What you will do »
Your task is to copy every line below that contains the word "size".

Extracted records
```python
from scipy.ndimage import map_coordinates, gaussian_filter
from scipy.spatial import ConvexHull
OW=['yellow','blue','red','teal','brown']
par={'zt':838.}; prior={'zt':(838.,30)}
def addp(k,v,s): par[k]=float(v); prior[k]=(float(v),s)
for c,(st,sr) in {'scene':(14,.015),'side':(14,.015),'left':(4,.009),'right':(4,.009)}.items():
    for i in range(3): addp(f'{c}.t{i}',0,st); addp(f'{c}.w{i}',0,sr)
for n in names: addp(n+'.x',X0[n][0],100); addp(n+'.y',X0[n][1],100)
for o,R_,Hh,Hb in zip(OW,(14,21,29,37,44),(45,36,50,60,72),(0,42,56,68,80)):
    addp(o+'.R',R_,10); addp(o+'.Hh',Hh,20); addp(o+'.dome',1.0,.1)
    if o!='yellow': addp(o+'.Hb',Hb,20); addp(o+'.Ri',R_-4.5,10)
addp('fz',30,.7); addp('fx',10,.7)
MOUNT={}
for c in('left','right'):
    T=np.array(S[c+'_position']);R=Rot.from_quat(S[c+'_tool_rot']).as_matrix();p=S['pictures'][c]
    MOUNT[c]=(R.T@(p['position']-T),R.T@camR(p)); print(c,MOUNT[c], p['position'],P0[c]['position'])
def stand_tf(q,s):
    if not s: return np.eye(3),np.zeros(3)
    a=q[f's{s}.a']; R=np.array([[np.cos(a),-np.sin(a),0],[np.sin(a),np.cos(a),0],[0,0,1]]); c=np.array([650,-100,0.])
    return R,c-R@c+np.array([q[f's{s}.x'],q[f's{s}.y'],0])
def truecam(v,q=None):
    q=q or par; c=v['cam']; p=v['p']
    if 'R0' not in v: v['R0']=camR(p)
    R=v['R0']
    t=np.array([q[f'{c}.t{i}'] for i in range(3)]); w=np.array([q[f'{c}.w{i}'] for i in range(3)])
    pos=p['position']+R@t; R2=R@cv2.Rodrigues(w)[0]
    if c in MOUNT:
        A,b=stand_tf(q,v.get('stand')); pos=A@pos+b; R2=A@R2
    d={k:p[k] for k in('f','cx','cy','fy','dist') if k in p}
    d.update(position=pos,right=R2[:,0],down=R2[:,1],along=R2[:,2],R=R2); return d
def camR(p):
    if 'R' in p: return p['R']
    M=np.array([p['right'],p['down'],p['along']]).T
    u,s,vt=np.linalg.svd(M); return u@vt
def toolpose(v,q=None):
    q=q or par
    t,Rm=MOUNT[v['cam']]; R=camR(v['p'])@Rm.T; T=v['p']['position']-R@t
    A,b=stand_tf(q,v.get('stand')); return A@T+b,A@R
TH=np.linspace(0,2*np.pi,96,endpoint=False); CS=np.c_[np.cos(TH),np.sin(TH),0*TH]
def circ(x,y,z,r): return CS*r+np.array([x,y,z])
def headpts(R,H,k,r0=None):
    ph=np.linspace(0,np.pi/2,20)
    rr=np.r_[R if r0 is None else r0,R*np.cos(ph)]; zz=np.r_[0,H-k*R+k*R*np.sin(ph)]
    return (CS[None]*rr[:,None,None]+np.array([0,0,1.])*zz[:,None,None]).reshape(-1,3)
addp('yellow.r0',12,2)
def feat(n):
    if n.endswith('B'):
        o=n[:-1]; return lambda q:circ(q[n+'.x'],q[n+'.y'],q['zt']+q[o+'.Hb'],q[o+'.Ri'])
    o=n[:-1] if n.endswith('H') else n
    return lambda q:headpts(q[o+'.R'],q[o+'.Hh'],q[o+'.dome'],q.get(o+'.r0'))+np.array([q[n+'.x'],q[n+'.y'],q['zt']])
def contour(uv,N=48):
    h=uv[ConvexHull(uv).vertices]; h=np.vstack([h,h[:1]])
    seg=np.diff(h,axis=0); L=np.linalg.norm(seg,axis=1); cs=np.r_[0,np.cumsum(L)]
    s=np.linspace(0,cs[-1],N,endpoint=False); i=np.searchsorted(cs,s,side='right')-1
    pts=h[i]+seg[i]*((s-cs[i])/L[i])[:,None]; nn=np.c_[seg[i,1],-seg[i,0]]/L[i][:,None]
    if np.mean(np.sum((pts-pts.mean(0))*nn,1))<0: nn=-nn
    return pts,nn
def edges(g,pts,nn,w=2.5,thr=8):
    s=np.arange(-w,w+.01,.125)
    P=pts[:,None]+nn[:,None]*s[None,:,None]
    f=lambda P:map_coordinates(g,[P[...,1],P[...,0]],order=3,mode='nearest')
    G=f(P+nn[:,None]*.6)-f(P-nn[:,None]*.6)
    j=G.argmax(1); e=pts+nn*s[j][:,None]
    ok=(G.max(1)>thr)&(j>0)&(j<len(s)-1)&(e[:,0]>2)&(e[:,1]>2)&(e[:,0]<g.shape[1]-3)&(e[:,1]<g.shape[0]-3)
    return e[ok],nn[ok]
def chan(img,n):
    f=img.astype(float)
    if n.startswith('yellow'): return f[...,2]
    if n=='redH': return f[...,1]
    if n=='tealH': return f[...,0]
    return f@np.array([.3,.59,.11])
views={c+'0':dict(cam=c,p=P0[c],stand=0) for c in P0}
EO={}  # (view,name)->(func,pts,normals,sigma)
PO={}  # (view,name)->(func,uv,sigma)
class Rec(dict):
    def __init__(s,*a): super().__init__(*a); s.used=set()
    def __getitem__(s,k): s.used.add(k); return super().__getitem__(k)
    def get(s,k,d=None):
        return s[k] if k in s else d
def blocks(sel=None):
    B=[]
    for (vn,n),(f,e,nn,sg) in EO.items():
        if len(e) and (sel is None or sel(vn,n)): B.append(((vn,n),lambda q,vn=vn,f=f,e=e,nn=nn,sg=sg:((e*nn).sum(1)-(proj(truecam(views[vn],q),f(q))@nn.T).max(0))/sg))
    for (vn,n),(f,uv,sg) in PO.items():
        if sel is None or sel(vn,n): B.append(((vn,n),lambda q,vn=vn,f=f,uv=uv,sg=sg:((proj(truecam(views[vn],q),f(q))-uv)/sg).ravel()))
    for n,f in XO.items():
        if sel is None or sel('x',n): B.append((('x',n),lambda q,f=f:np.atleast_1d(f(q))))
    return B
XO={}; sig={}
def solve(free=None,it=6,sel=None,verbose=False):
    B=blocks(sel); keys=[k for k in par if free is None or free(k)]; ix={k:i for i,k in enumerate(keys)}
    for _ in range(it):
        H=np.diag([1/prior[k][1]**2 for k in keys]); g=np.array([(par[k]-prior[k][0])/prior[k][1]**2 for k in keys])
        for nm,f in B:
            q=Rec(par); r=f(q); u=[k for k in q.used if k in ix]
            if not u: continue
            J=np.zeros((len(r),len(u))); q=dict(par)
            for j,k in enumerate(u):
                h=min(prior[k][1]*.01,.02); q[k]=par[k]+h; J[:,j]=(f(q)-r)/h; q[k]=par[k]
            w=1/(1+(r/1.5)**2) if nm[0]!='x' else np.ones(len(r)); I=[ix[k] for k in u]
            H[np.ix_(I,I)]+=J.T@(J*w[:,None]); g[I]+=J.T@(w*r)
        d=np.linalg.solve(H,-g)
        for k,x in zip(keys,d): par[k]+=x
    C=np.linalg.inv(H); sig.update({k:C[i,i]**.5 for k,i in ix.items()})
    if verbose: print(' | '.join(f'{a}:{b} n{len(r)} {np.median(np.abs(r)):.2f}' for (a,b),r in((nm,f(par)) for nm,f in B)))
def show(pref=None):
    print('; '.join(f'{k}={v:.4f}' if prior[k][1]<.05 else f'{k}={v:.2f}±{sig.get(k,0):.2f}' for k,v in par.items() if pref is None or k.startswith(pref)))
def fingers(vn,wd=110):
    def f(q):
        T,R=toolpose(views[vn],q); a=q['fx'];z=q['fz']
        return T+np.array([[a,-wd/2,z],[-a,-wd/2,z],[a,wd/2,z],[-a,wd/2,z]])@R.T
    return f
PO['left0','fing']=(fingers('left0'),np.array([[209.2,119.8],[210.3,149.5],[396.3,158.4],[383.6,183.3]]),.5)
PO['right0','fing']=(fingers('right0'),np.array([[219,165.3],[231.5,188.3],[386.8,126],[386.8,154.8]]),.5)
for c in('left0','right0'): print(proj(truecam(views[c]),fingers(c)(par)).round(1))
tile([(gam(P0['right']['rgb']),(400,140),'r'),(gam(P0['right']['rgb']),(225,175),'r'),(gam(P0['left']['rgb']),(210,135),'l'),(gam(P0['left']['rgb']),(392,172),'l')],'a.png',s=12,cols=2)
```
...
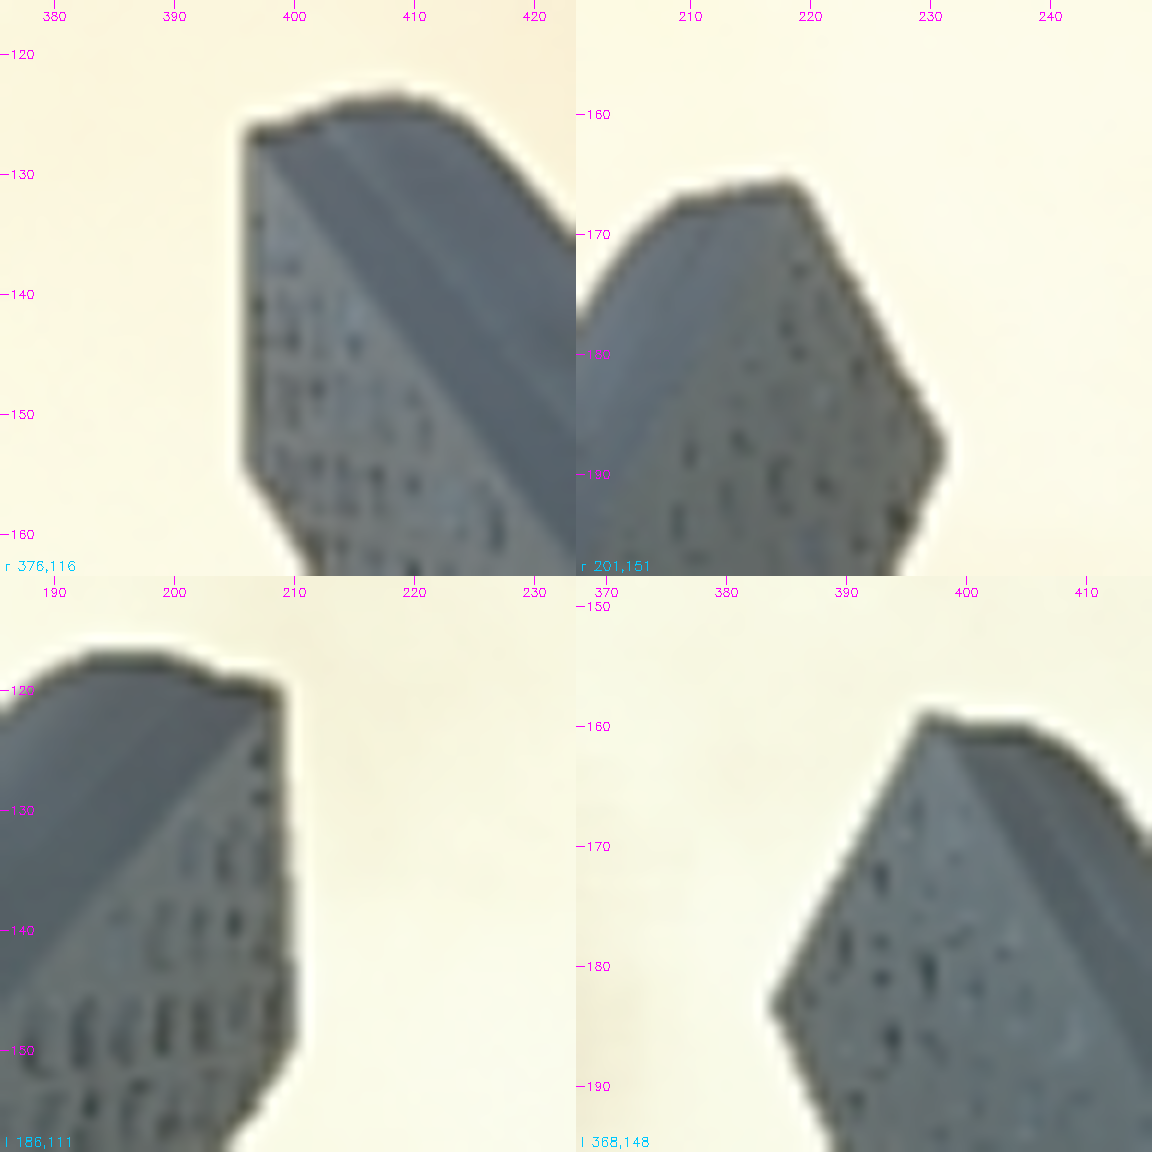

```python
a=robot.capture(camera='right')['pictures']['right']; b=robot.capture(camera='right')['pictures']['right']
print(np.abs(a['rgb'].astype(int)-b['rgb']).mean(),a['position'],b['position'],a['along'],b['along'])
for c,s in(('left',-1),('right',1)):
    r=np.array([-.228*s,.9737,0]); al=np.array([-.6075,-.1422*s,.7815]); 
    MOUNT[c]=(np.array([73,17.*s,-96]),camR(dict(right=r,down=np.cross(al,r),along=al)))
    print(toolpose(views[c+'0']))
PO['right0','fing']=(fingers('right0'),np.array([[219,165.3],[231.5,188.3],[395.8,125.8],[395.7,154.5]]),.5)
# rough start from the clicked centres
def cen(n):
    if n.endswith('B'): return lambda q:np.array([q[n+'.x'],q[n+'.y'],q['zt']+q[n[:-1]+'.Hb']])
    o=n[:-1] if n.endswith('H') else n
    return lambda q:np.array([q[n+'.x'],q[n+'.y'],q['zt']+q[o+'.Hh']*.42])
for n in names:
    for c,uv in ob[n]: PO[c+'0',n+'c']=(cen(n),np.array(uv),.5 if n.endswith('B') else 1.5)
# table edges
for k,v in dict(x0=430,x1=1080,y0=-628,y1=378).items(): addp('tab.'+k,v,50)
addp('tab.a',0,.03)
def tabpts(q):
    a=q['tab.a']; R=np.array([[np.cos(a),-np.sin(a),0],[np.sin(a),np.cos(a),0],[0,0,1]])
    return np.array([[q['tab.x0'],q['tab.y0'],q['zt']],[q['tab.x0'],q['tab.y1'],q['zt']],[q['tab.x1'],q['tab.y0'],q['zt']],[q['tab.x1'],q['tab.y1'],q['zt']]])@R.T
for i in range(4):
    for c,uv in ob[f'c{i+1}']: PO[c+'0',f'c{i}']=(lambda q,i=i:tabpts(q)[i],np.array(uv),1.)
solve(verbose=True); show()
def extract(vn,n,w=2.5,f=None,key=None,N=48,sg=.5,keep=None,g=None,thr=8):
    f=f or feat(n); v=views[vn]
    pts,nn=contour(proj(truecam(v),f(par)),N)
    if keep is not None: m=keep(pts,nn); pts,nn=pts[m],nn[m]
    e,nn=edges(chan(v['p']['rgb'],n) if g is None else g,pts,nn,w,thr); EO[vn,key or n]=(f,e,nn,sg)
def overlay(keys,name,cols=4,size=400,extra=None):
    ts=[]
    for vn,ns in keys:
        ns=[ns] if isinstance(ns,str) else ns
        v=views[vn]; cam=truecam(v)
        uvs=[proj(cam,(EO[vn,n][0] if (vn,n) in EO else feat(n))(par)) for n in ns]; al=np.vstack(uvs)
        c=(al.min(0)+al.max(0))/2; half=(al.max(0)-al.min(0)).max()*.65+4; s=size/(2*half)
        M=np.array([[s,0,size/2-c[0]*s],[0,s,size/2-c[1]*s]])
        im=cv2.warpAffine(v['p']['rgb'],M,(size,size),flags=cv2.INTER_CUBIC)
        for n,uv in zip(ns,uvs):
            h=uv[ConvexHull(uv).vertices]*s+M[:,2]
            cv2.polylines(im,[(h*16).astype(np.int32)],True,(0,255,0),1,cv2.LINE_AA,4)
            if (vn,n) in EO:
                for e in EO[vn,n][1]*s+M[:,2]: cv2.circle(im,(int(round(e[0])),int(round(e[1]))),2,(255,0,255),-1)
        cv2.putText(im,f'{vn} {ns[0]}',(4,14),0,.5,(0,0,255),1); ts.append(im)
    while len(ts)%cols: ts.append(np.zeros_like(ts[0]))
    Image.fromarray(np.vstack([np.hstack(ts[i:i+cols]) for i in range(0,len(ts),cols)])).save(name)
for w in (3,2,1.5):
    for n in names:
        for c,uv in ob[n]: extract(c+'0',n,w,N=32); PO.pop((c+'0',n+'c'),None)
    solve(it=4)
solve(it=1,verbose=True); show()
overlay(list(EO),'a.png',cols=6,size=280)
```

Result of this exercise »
def overlay(keys,name,cols=4,size=400,extra=None):
        c=(al.min(0)+al.max(0))/2; half=(al.max(0)-al.min(0)).max()*.65+4; s=size/(2*half)
        M=np.array([[s,0,size/2-c[0]*s],[0,s,size/2-c[1]*s]])
        im=cv2.warpAffine(v['p']['rgb'],M,(size,size),flags=cv2.INTER_CUBIC)
overlay(list(EO),'a.png',cols=6,size=280)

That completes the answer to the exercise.